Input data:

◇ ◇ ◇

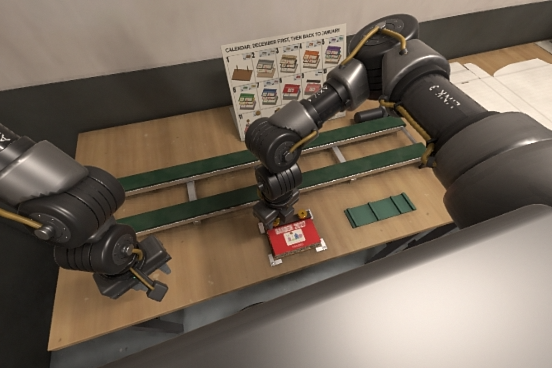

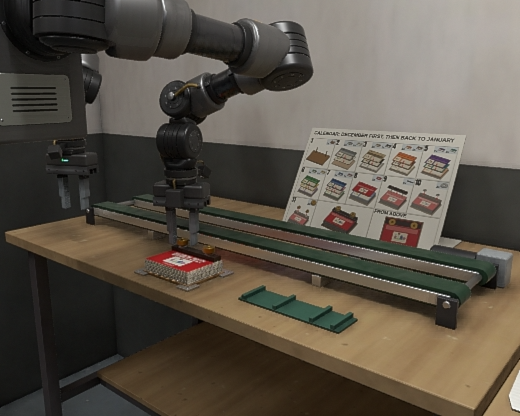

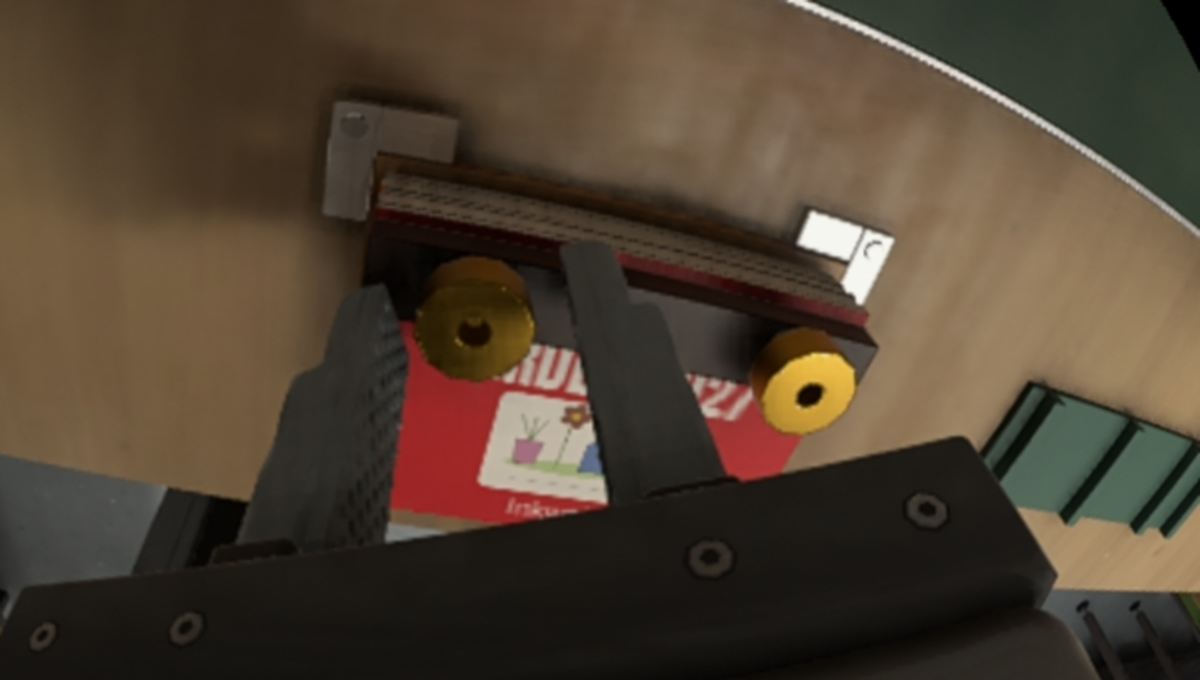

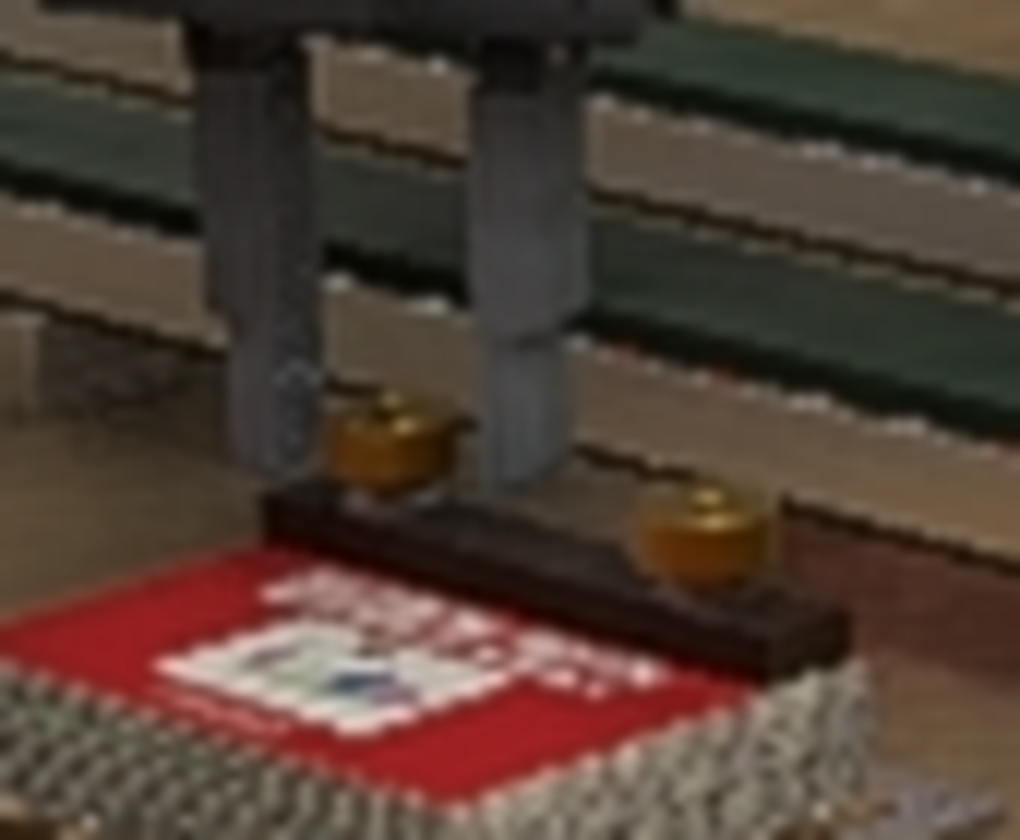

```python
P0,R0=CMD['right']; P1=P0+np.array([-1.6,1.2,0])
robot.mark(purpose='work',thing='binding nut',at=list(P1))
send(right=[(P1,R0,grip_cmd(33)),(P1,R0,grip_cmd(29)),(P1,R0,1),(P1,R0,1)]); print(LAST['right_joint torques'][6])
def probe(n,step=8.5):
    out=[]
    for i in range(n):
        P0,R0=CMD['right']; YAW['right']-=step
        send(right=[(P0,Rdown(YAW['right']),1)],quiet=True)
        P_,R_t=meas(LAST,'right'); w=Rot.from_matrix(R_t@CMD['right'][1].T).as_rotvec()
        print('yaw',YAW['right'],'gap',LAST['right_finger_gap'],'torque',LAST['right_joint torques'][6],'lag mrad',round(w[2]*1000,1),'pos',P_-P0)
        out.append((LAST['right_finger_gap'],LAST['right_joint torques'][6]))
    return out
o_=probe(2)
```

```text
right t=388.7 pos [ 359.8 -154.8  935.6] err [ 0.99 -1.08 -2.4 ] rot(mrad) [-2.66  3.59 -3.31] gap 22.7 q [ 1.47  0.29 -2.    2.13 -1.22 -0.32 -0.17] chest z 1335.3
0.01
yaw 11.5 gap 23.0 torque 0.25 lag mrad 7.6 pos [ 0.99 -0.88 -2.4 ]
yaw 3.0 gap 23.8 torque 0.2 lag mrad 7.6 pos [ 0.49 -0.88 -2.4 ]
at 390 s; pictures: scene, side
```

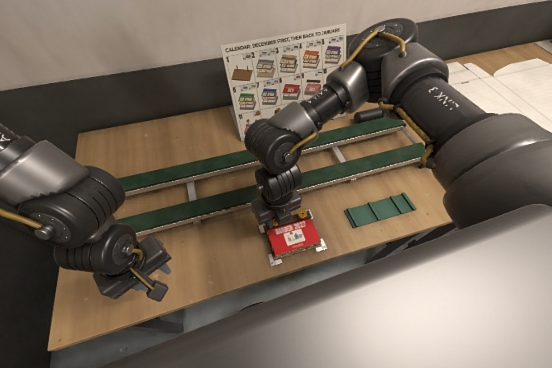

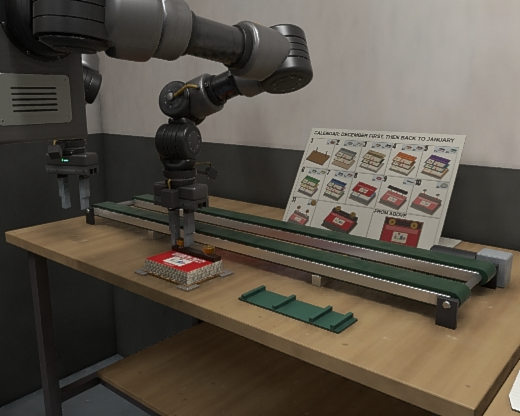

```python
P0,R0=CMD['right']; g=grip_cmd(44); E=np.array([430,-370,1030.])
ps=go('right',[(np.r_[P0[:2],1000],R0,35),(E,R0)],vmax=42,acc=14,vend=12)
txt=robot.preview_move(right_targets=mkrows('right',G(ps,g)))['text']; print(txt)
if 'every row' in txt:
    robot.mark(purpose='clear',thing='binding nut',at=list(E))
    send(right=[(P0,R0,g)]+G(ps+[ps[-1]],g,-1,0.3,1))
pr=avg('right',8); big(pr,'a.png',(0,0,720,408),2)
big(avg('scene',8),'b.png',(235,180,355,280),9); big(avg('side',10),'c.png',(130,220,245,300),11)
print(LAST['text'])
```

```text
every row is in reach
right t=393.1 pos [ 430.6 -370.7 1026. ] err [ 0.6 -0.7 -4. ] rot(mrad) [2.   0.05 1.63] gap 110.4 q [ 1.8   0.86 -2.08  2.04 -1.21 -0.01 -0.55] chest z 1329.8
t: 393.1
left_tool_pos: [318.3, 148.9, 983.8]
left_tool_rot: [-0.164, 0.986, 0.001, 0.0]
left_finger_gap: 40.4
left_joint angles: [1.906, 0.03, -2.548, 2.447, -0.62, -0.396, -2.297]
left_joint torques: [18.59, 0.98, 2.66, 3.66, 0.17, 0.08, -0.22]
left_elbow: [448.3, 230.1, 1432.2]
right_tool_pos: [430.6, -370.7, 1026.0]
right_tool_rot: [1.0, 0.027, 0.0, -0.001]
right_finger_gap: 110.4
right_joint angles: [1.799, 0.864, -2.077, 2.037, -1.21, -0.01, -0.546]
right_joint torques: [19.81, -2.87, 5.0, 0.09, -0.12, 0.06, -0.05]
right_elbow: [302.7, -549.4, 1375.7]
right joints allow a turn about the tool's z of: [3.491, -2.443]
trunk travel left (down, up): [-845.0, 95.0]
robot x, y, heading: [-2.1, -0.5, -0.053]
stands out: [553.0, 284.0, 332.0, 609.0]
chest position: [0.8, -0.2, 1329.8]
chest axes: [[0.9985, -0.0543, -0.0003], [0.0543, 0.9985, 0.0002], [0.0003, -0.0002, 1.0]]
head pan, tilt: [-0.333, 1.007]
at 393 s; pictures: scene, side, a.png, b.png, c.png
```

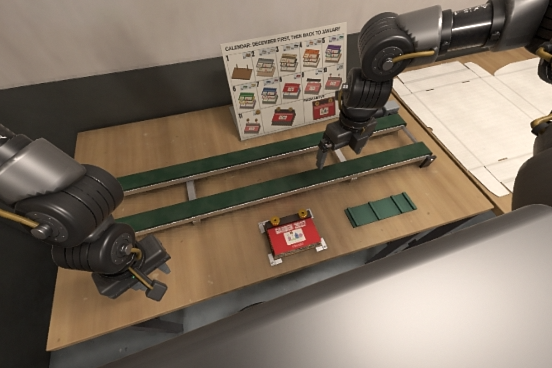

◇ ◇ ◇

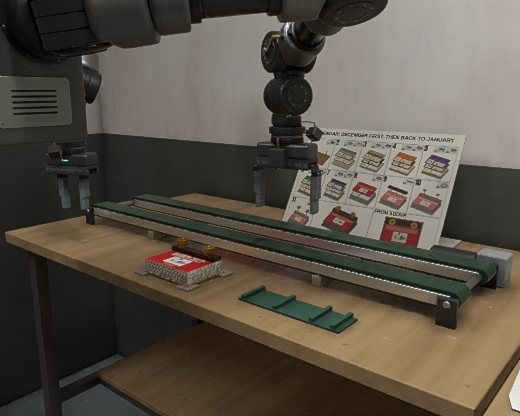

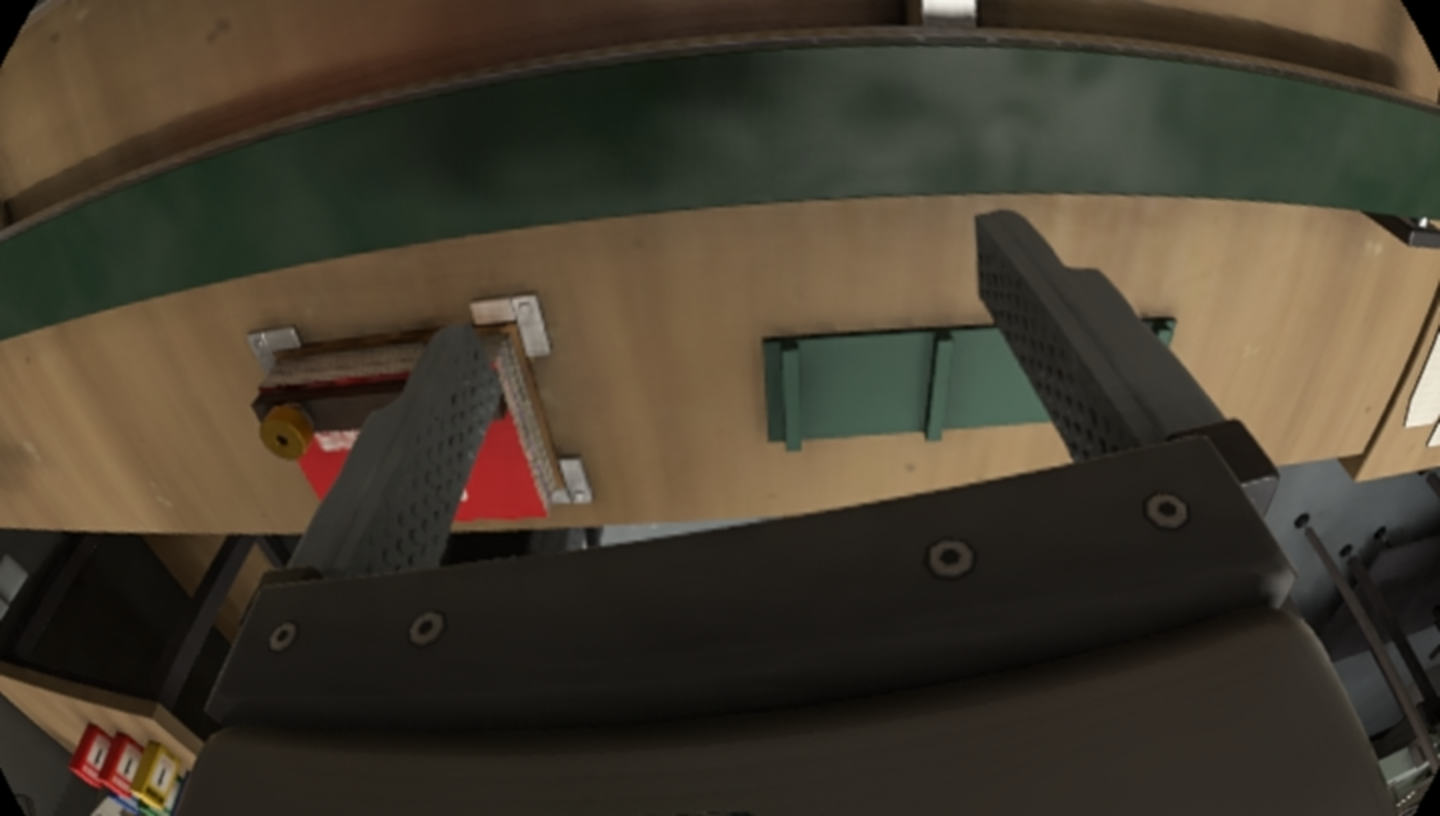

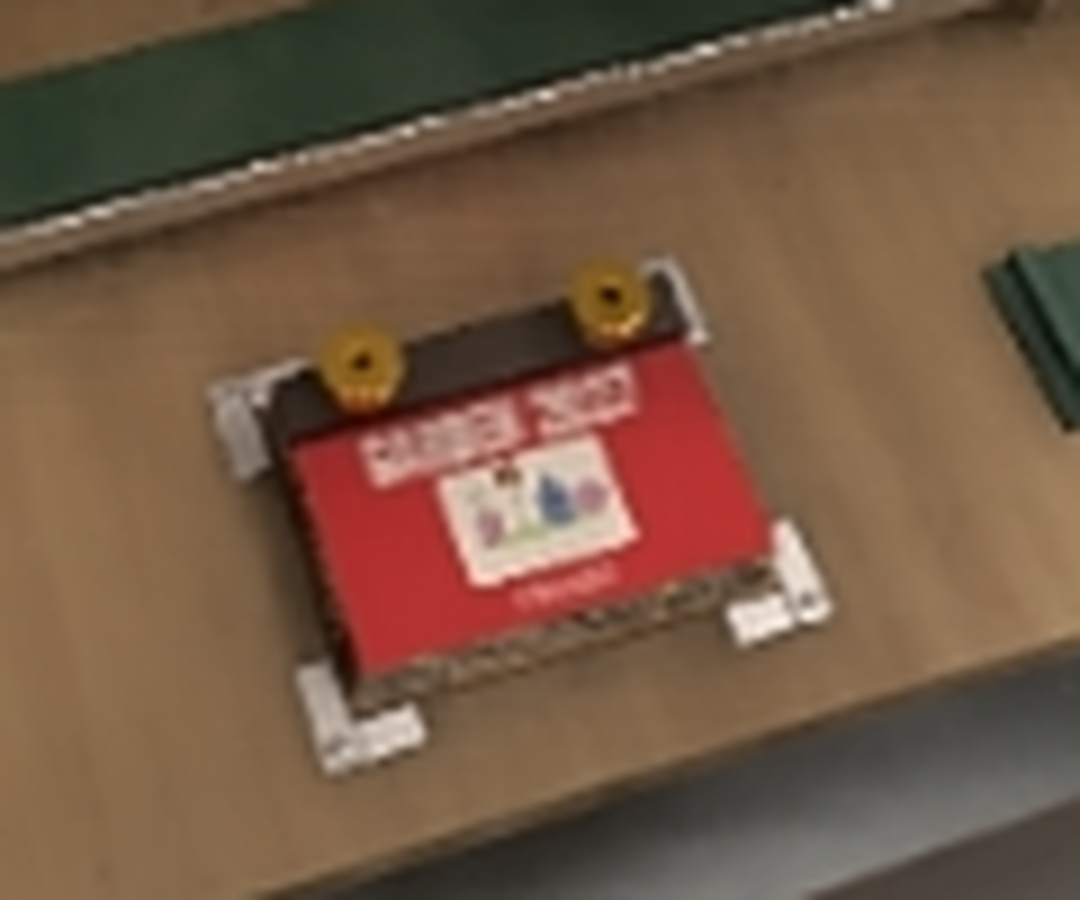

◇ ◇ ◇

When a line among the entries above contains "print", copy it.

send(right=[(P1,R0,grip_cmd(33)),(P1,R0,grip_cmd(29)),(P1,R0,1),(P1,R0,1)]); print(LAST['right_joint torques'][6])
        print('yaw',YAW['right'],'gap',LAST['right_finger_gap'],'torque',LAST['right_joint torques'][6],'lag mrad',round(w[2]*1000,1),'pos',P_-P0)
txt=robot.preview_move(right_targets=mkrows('right',G(ps,g)))['text']; print(txt)
print(LAST['text'])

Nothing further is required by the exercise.